Manifesto per l’energia del futuro: al via gli incontri su liberalizzazione
Un mercato energetico aperto e liberalizzato, sostenibile e vicino alle esigenze dei consumatori, che abbia come principi di riferimento il risparmio, la sostenibilità, l’innovazione e il “nessuno escluso”: con questo obiettivo è nato qualche tempo fa il Manifesto per l’energia del futuro, che mette insieme un gruppo di associazioni di consumatori e di aziende del settore energetico (Edison, Engie, Sorgenia, E-On e Illumia). Il Manifesto avvia oggi un ciclo di incontri rivolti alle associazioni dei consumatori per parlare delle opportunità legate alla liberalizzazione del mercato dell’energia.

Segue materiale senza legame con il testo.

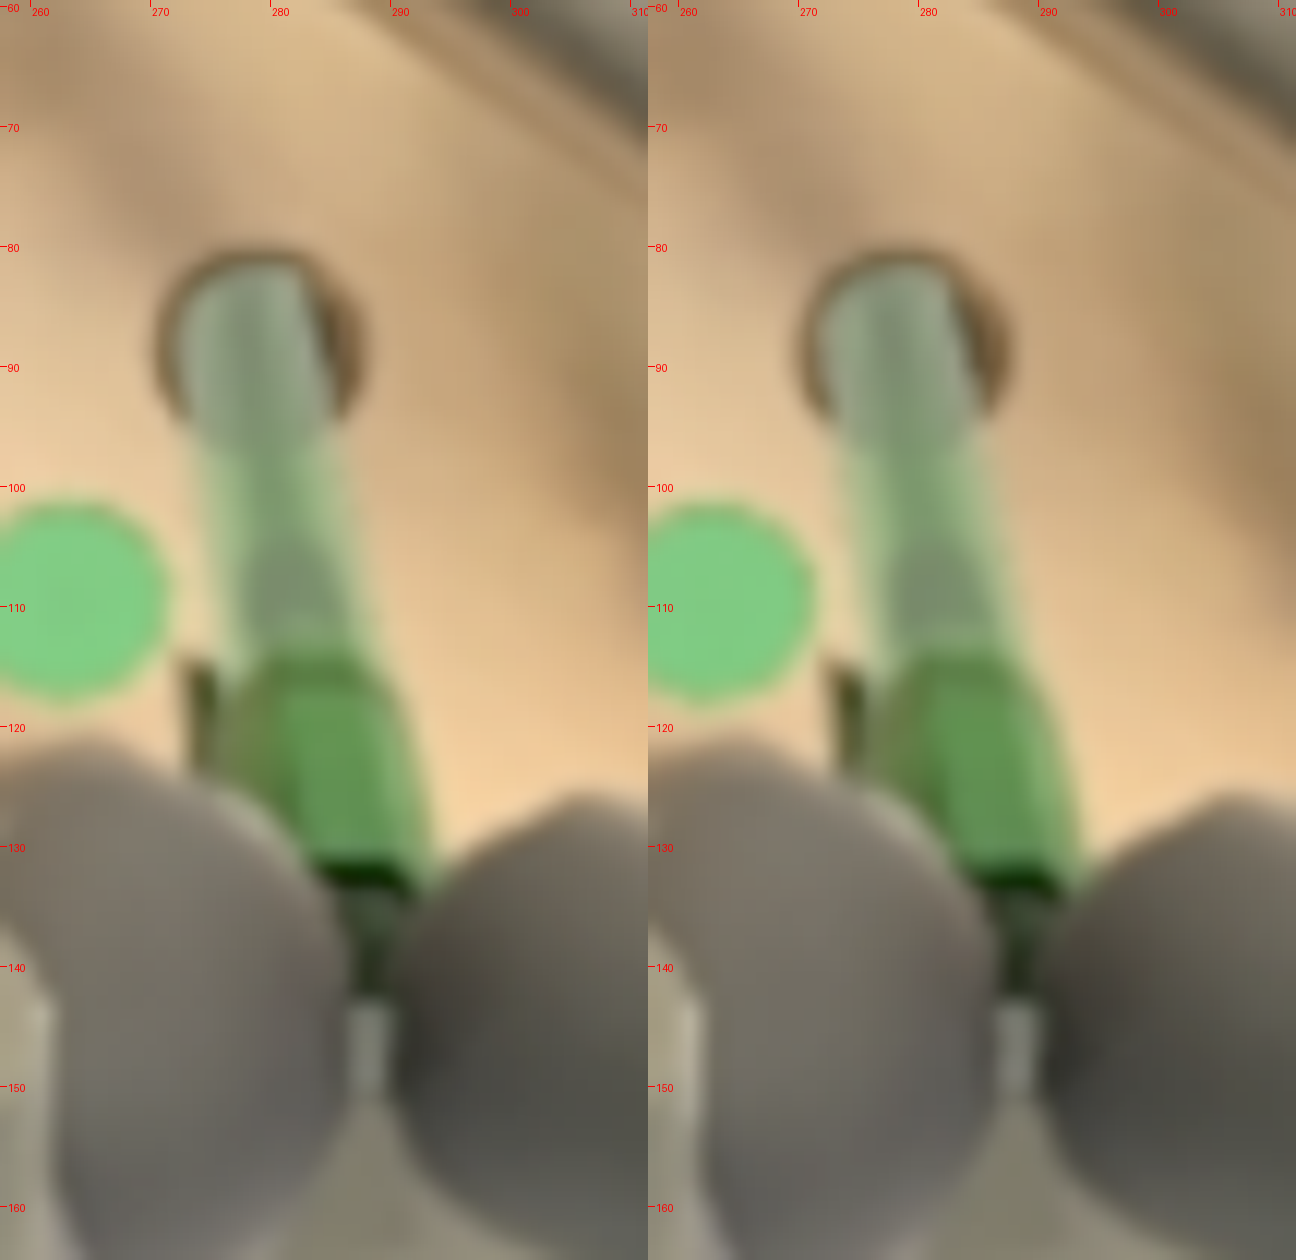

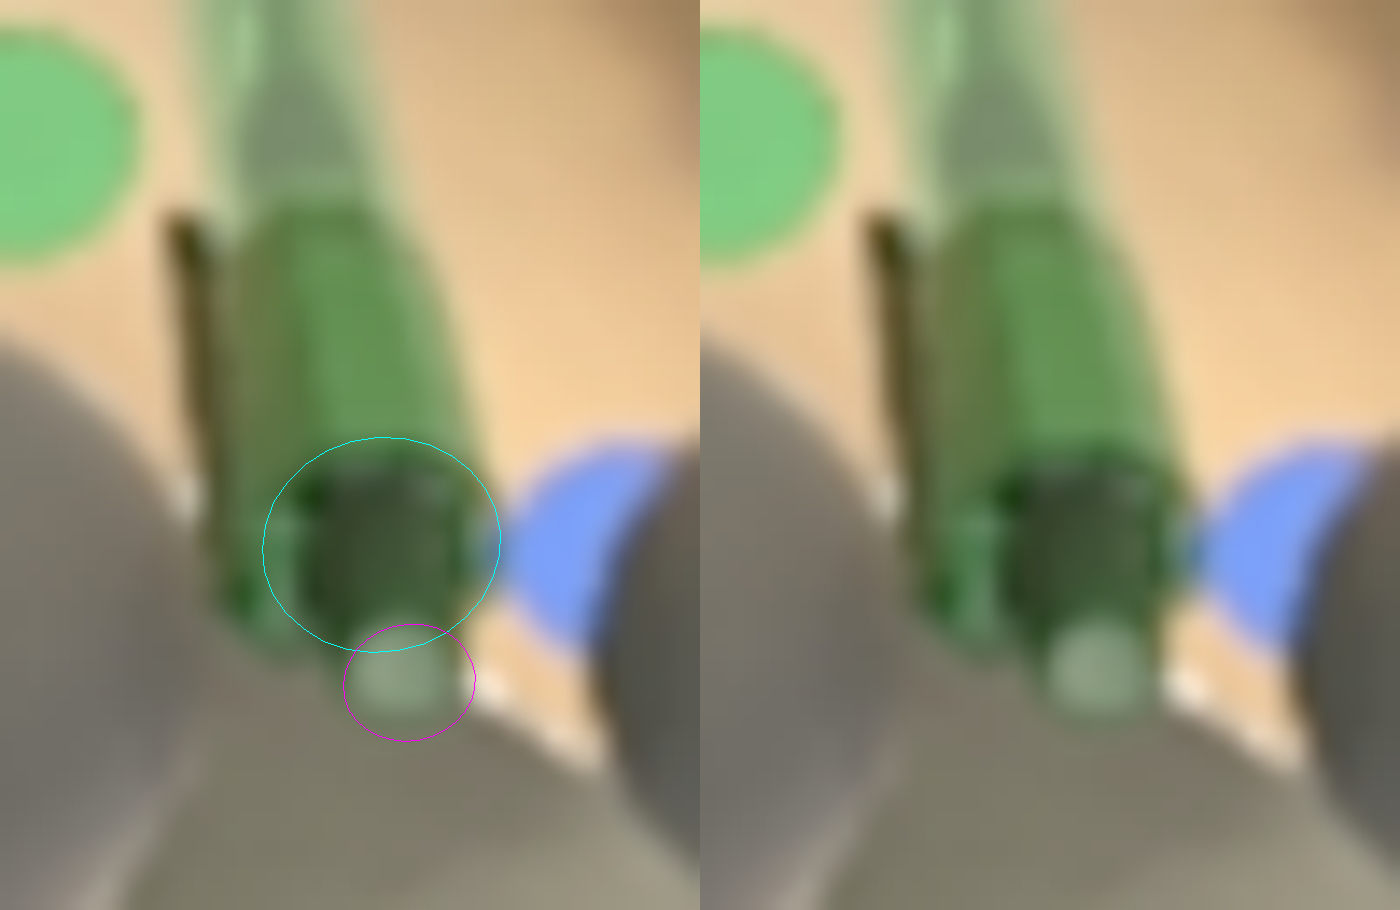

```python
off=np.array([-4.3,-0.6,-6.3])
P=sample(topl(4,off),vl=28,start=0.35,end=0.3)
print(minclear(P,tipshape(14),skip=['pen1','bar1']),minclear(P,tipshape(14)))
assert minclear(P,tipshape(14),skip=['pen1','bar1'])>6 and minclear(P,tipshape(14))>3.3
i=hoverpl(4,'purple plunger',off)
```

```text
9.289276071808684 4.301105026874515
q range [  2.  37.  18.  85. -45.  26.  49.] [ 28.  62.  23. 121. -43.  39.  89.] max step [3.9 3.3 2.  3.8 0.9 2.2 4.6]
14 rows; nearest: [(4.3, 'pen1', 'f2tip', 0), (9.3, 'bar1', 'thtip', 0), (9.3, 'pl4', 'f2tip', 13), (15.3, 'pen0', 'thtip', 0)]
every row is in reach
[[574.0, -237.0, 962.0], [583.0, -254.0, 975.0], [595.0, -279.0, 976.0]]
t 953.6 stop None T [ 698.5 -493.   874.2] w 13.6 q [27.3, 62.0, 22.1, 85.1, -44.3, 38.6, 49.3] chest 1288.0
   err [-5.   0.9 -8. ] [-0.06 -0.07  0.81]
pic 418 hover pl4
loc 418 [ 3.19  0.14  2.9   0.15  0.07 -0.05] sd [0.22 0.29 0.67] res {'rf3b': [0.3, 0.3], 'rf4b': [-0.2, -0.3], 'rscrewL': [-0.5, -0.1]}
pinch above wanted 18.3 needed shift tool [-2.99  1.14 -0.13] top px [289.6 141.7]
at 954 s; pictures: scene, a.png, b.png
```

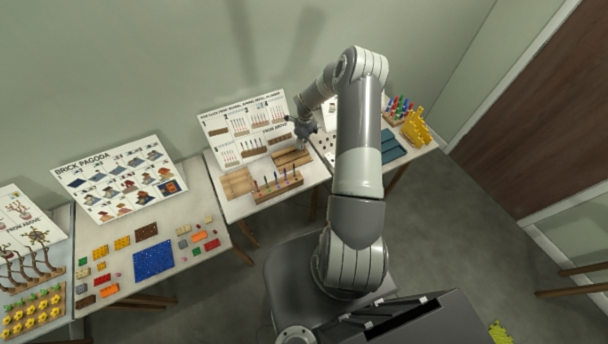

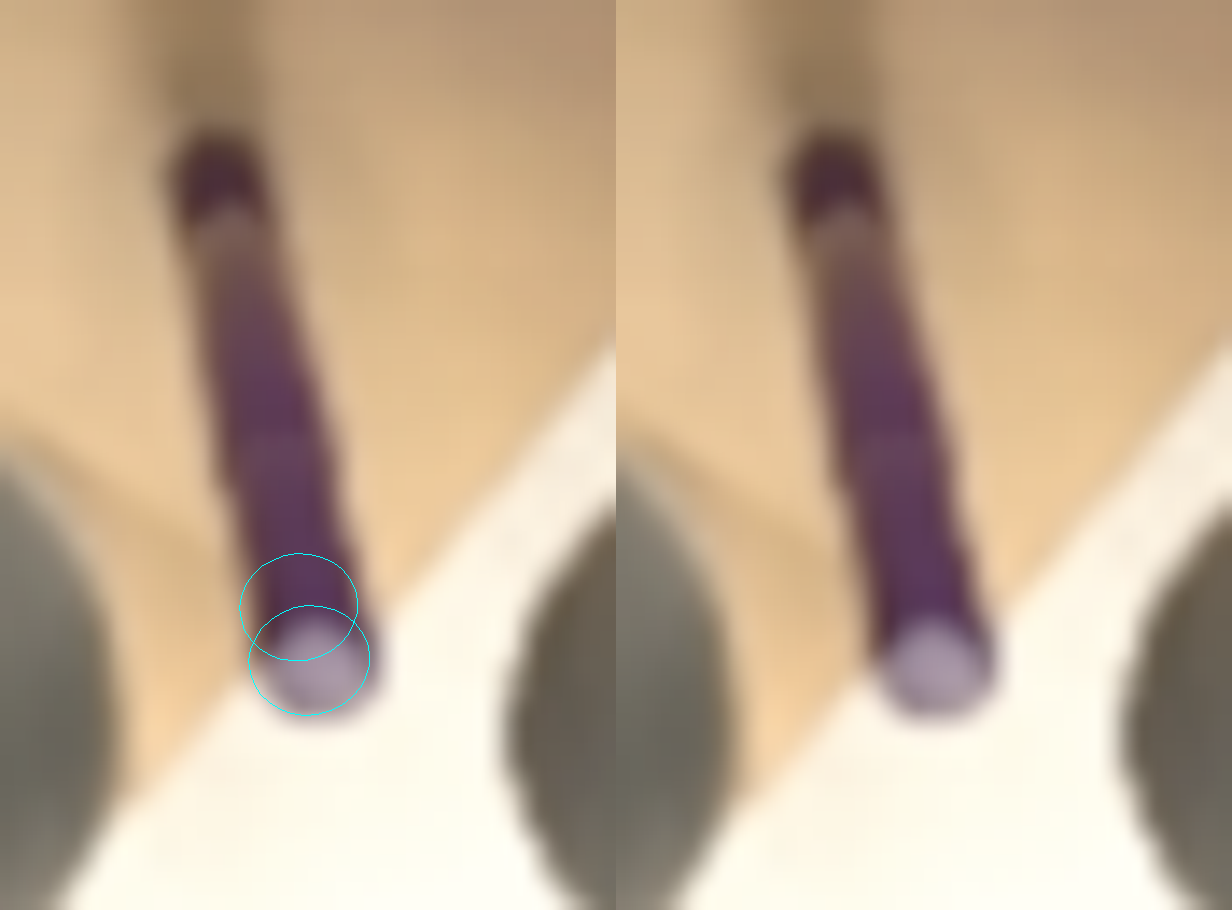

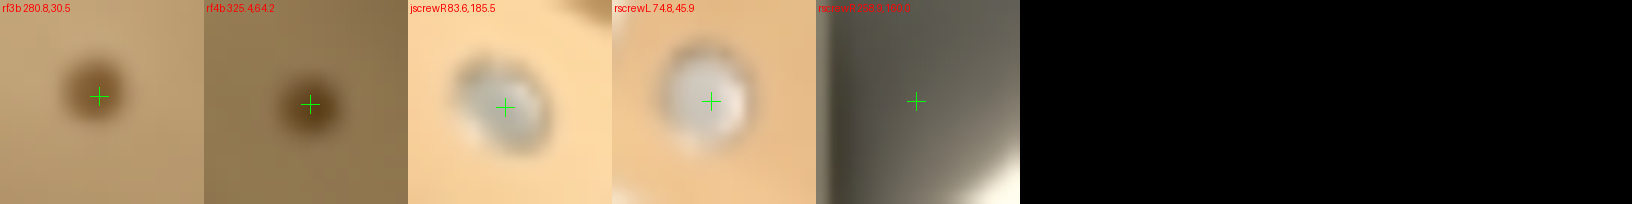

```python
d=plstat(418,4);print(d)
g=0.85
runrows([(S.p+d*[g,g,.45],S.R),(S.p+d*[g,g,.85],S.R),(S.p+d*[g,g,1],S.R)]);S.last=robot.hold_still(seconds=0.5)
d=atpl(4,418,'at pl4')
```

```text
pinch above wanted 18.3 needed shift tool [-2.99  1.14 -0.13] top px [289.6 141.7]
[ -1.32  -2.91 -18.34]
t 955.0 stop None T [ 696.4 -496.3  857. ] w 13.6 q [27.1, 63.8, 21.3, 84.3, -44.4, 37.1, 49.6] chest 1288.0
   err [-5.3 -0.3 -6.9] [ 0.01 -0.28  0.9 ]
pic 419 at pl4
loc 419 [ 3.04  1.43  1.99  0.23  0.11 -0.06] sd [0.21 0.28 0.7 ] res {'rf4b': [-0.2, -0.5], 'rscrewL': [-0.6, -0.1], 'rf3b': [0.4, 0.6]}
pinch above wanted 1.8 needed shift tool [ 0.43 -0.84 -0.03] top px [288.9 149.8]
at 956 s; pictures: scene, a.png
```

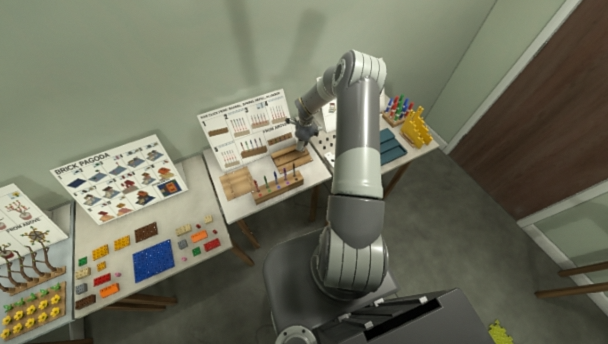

Gli incontri toccheranno dieci città italiane tra cui Bologna, Milano, Torino, Napoli, Palermo e Roma. “Associazioni di consumatori e aziende del settore energetico spiegheranno i temi legati al completamento dell’apertura del mercato dell’energia, le opportunità e servizi innovativi del libero mercato che risponderanno alle nuove esigenze dei consumatori, con una particolare attenzione per coloro che ne hanno più bisogno”, spiega una nota stampa congiunta.
Il percorso del Manifesto partirà oggi da Bologna e si articolerà in un ciclo di incontri che toccherà le principali città italiane. Durante la giornata, associazioni di consumatori e aziende del Manifesto parleranno del completamento della liberalizzazione del mercato dell’energia, con l’eliminazione del prezzo di tutela prevista per il prossimo luglio 2019. Si parlerà di come assicurare ai consumatori maggior trasparenza, prezzi più competitivi e servizi digitali più efficienti costruiti attorno alle reali esigenze dei consumatori, oltre al rafforzamento degli strumenti di tutela in un mercato pienamente competitivo.
“Il Manifesto per l’energia del futuro” è nato nel 2015 dalla volontà di “contribuire a valorizzare le potenzialità connesse alla completa liberalizzazione del mercato attraverso un’esperienza innovativa e unica di lavoro condiviso da parte di aziende e associazioni di consumatori”. L’iniziativa, promossa da Edison, E.ON, ENGIE, Illumia e Sorgenia insieme alle associazioni di consumatori Adiconsum, Altroconsumo, Cittadinanzattiva, Movimento Consumatori, Movimento Difesa del Cittadino, Unione per la Difesa dei Consumatori e Associazione Utenti dei Servizi Radiotelevisivi, “ha portato un contributo concreto alla condivisione di proposte da presentare alle istituzioni in vista dell’eliminazione della maggior tutela, chiedendo un mercato energetico più aperto e vicino alle reali esigenze dei consumatori”.